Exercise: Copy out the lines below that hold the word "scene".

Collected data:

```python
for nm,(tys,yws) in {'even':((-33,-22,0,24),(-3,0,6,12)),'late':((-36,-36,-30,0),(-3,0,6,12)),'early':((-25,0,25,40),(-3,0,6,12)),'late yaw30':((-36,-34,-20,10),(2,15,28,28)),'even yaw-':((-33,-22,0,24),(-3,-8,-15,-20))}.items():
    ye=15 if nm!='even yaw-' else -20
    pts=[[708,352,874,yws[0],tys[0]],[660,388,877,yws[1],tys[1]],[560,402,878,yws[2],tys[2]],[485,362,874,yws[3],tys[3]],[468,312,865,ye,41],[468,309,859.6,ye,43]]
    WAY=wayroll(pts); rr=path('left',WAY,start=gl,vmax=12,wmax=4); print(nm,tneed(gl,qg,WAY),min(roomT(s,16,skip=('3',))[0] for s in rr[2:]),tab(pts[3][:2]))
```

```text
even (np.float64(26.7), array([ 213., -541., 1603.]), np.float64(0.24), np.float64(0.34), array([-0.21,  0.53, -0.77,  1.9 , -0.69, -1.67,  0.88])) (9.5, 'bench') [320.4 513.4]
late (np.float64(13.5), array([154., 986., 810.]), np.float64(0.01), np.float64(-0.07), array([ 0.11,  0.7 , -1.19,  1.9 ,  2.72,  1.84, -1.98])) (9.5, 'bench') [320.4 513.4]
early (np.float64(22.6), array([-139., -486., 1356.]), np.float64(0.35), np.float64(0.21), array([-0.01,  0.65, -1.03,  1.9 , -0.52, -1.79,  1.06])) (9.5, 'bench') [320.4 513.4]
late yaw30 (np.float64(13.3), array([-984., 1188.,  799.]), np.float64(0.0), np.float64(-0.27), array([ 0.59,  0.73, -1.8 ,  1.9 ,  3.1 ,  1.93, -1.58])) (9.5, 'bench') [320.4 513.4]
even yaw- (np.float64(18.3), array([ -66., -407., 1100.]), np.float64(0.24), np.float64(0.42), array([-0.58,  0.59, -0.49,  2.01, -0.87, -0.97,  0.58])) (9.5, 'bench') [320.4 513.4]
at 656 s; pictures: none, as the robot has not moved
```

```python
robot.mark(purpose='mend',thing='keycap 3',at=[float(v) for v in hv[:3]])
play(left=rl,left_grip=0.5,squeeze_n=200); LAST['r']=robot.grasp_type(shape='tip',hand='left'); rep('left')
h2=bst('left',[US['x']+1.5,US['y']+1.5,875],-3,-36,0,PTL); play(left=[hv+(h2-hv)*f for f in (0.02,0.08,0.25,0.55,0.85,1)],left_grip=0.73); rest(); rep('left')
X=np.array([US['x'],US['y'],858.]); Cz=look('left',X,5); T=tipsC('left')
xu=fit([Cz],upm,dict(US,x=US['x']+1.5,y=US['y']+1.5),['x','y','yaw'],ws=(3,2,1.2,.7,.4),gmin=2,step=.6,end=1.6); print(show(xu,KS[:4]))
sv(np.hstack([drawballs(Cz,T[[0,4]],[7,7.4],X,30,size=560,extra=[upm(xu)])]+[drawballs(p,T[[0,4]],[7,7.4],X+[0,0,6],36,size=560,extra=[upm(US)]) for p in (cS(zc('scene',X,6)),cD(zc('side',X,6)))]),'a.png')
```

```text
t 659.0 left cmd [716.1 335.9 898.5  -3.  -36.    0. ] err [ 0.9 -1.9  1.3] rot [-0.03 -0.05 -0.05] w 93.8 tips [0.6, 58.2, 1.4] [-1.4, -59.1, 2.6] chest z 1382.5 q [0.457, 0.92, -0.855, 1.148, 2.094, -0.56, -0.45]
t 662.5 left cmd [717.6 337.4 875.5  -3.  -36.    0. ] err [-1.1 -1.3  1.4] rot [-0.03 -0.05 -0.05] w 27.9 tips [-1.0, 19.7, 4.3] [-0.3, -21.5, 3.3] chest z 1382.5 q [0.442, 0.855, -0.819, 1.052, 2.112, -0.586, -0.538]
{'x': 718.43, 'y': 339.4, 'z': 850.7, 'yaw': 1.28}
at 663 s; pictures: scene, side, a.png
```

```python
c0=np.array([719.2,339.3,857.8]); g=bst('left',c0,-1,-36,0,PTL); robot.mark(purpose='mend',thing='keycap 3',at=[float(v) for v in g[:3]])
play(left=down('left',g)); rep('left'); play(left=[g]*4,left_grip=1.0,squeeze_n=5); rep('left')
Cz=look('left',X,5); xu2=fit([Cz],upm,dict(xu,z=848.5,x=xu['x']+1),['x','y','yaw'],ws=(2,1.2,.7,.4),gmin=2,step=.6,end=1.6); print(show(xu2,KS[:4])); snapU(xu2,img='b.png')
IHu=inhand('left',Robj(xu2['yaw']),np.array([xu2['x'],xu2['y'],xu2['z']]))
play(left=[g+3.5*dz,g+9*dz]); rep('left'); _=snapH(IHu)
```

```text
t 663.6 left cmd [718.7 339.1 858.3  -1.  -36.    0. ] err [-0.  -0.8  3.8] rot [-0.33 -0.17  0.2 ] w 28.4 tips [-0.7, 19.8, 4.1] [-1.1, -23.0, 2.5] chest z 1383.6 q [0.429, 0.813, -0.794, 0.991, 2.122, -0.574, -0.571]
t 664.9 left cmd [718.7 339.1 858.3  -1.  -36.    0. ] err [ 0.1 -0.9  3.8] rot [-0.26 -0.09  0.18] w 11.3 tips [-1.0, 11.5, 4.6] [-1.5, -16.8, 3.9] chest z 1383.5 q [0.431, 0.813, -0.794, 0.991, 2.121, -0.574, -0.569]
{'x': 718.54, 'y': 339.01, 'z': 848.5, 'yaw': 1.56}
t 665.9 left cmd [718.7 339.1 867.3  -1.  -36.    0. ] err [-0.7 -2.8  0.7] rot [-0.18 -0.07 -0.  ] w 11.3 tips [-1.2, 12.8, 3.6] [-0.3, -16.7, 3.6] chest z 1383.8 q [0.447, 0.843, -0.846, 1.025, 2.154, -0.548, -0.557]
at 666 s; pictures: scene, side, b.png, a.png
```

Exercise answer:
sv(np.hstack([drawballs(Cz,T[[0,4]],[7,7.4],X,30,size=560,extra=[upm(xu)])]+[drawballs(p,T[[0,4]],[7,7.4],X+[0,0,6],36,size=560,extra=[upm(US)]) for p in (cS(zc('scene',X,6)),cD(zc('side',X,6)))]),'a.png')
at 663 s; pictures: scene, side, a.png
at 666 s; pictures: scene, side, b.png, a.png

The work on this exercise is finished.